The impact of the war prompted Berlin this week to warn of much weaker growth than anticipated, with the Economy Ministry's growth prediction for 2026 halved to just 0.5%.
While that's an improvement on expansion of just 0.2% last year, it's still feeble compared with Germany's pre-pandemic history. Before the downturn of 2020, the last time the economy grew less than 1% was in 2013.
"Rising energy prices have hit Germany at the worst possible time," Deutsche Bank AG Chief Executive Officer Christian Sewing told reporters this week. "The economy had just begun to pick up momentum."
The extent that prospects for growth are dimming is all the more remarkable considering the size of stimulus coming online.
Since Merz took power last year, a €500 billion ($585 billion) special infrastructure fund was created to fix the nation's ailing schools, roads and trains, while military investments have been ramped up too.
"The German economy would be shrinking already if we didn't have this stimulus," Ifo President Clemens Fuest told Bloomberg TV on Friday.
The spending splurge helped German stocks outperform rivals, though they're now lagging the wider European market this year.
To cushion the impact of high energy prices, the government has unveiled some support for consumers and firms, including €1.6 billion in fuel-price relief and a measure allowing companies to pay tax-free bonuses.
But such aid may be far from sufficient to spur household spending.
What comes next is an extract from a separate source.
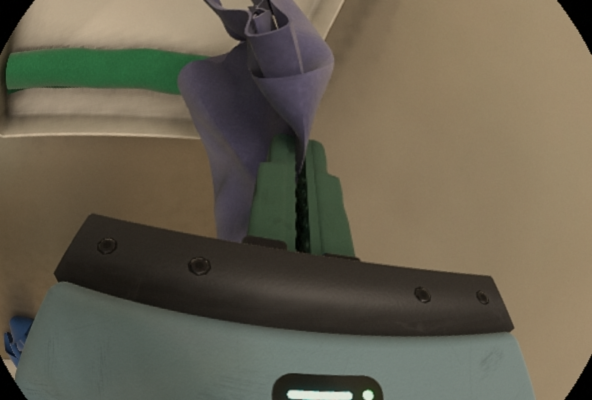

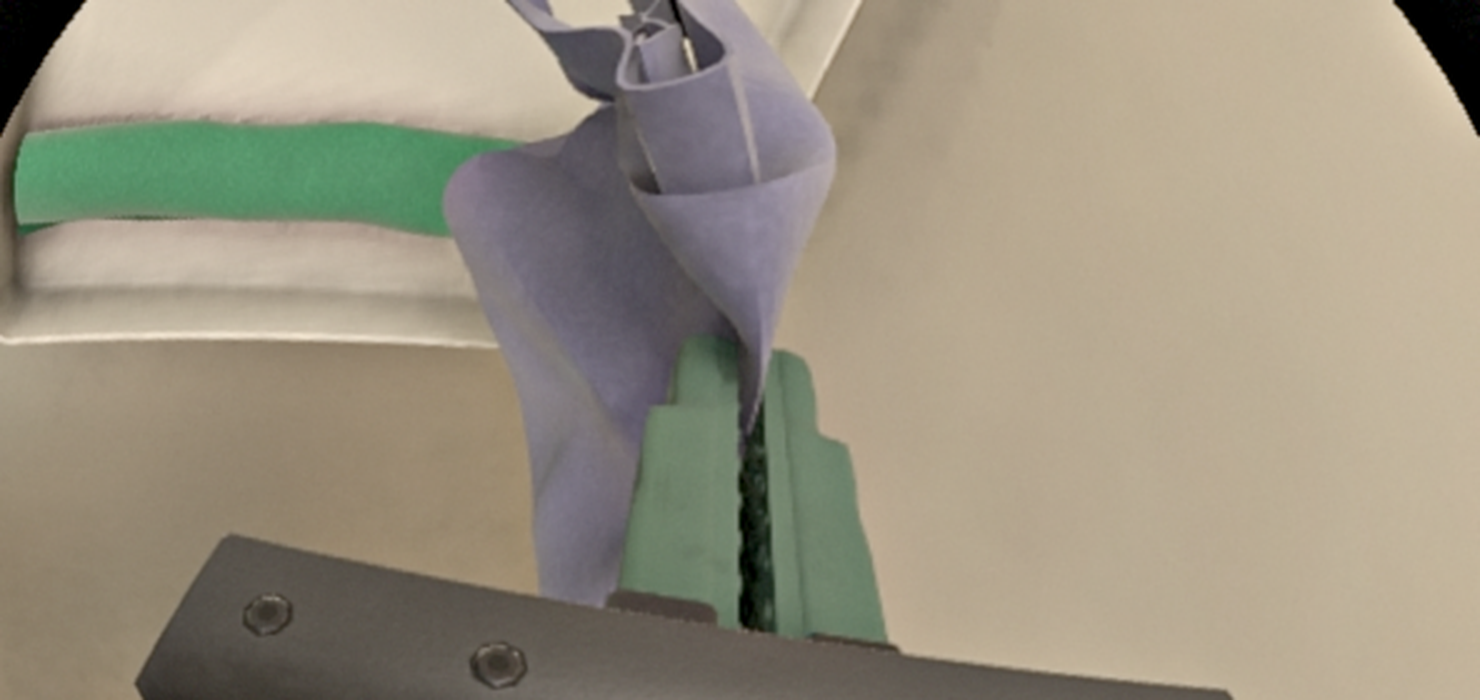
Lars Schwarz, owner of the Mecklenburger Hof hotel in Gnoien near Germany's Baltic Sea coast, says customers are shying away from extra costs such as spa fees and even turning up later for breakfast so they’re not so hungry for lunch.
"People are getting less bang for their buck," he said. "Naturally they’re cutting back where they can."
The prospect of Germany's recovery running aground is prompting businesses in the Mittelstand -- the tapestry of small and medium-sized companies that makes up the backbone of the economy -- to step up calls for pro-growth reforms.
Leading industry groups including BDI this week renewed demands for action to lower bureaucracy and increase competitiveness through measures including cutting corporate taxes and linking retirement age to life expectancy.
"Lowering prices at the pump helps consumers, but it doesn't solve any of the broader economic problems," said Johannes Peter Kiehl, whose family firm, Johannes Kiehl KG, makes cleaning products for laundries and automatic car washes. "The government needs to cut back on regulation and obstacles so being part of the Mittelstand is fun again."
Merz's room for maneuver is limited, however, by the need to govern in a coalition with the center-left Social Democrats, with both that party and his CDU struggling to shore up support hemorrhaging toward the far-right Alternative for Germany.
Just a year after taking office, fighting within the alliance is now reminiscent of the doomed coalition of Merz's predecessor, Olaf Scholz, raising the prospect that not much will be done to spur growth beyond simply doling out cash as planned, observed Moritz Kraemer, chief economist at German bank LBBW.
"I'm not holding my breath when it comes to far-reaching reforms," he said. "That's actually the kind of thing you do right at the start of a legislative term. But the reforms that have taken place so far fall short of expectations."